What is a garage? In modern American houses, it’s supposed to be a place to store the car, although in many homes it’s too full of other stuff for the car ever to fit inside. Tools, Christmas decorations, washer and drier, suitcases, garden equipment, stuff you plan to give to charity someday, and stuff you just plain don’t know what to do with live in the garage. At my house, it’s also where I store: pellets for the pellet stove and kindling for the wood stove, a spare tire, tire chains I have never used but must carry in the winter, my husband’s old bike that he never used, two dollies, three ladders, an umbrella for the patio table that fell apart ages ago, a Shop Vac, an American flag hanging above a Christmas tree stand, a few dozen empty boxes, two bags of Styrofoam “popcorn,” a file cabinet that didn’t fit in the house, and a nearly lifesize image of my late husband signed by all the folks at one of his many retirement parties. We call it Styrofoam Fred.

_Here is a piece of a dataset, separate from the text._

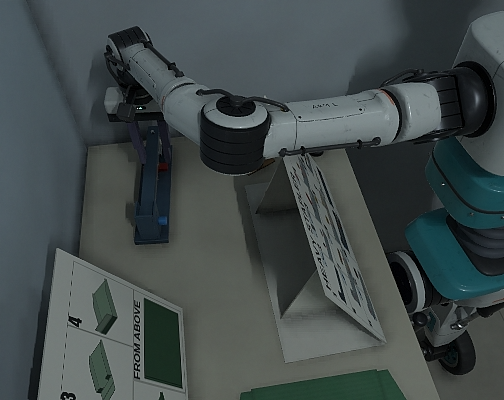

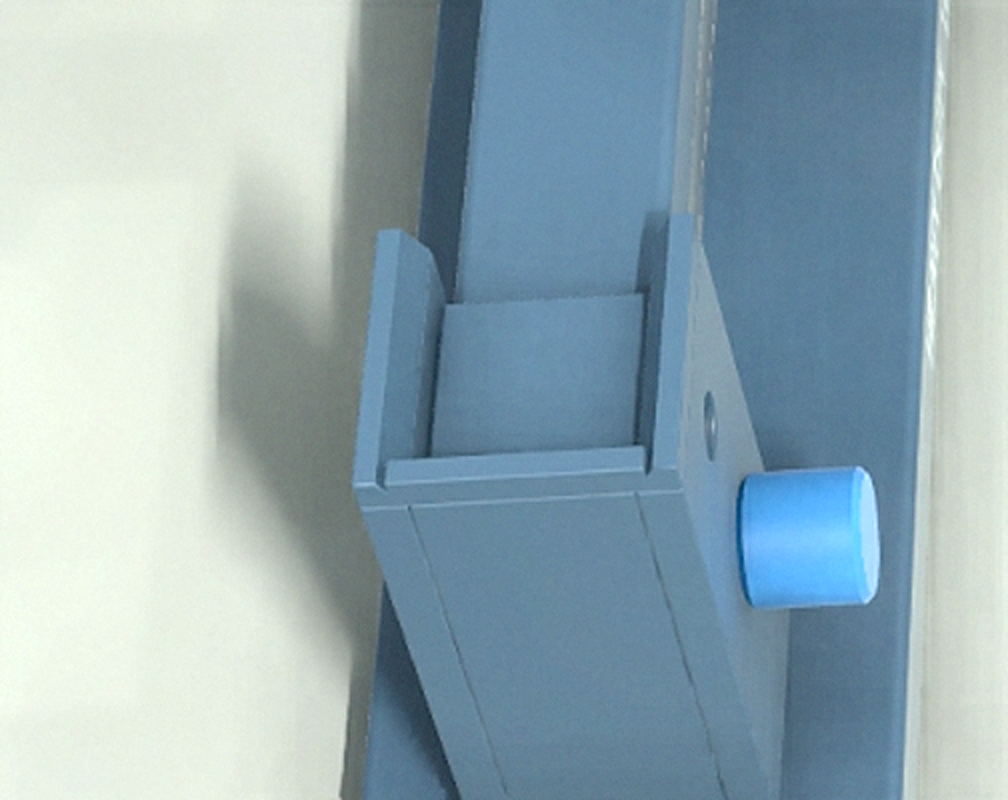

But yes, I do get the car in. Thank God it’s small.
When is a Garage Not a Garage?
My single-car garage is very garage-ish. Cobwebs in the single-paned window, bare-wood walls, electric-powered door that rattles in the wind, bugs traveling freely through, mouse droppings in the corners, cold, stained concrete floor. When the door is open, everything is exposed to the world. It’s not the kind of room you’d like to live in—unless you’re a mouse.

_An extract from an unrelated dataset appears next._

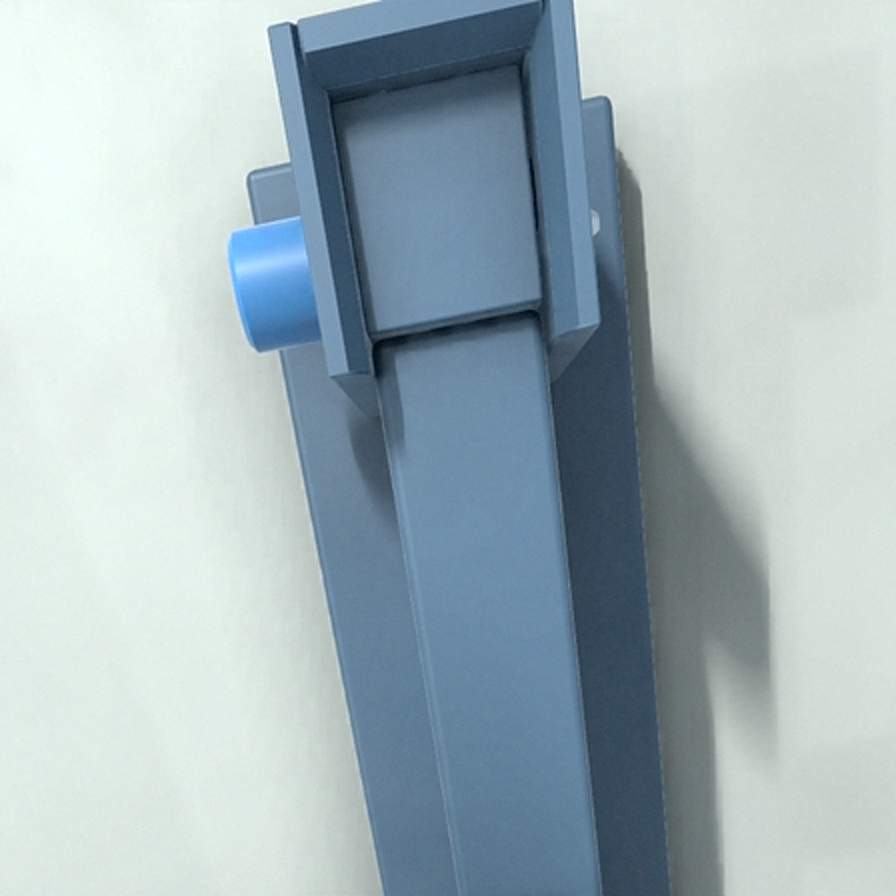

But here’s the thing. The current garage is an add-on. The original two-car garage is now my den. In the wake of the great water heater flood of 2013 (see earlier posts), the bookshelves and carpet were ruined. For the last three weeks, I have been living with a den that more and more feels like a garage. Yes, it’s got sheetrock which I lovingly repainted two years ago. It’s got curtains, carefully matched furniture, and closets all along one end. I was so proud of that room, the one room I felt I had finished. But you know what? It’s still a garage. Behind the soggy sheetrock is bare wood. Behind the wall-hanging I made of felt and crochet hangs the fuse box. Under the Berber carpet was concrete, stained, pitted, cold and hard. Ants travel the edge of the southern wall like it’s a freeway. My sofa and TV sit like islands in a hard gray sea.
The former owners turned the garage into a den in 1990, eight years before Fred and I bought the house. They had four kids, a dog and a parrot; they needed the space. I don’t. I have often thought I’d rather have the house a little more compact and use the garage as a garage, but it’s too late for that. Unless the gradual westward settling of our land here eventually sends it into the ocean.
Post-flood, my beautiful den/library has been mired in insurance-hired service providers. Three guys came out and dried the old carpet for several days, then ripped it out. They tossed my bookshelves into the front yard. Last weekend, my neighbor got tired of looking at them and burned them in his fire pit, causing another neighbor to complain about the smoke. I have new bookshelves ordered and I’m waiting for a sample of my old carpet to be analyzed Back East so I can find out how much State Farm will pay for new carpet so I can finally order it and get it installed. Meanwhile, today, guys are supposed to come out and patch the hole the first guys chopped out of my wall. And then they will paint it. But the drywall will have to dry first, won’t it? And I don’t have any more matching paint.
It’s a slow process. I currently have mountains of clothing from the closets and approximately 600 books all over my house. I had no idea that room, that garage-turned-part-of-the-house, held so much stuff. I don’t plan to put a single thing back without reconsidering whether I need it.
Meanwhile my guest room bed is buried in clothing, books and musical instruments, but you’re welcome to sleep in the garage.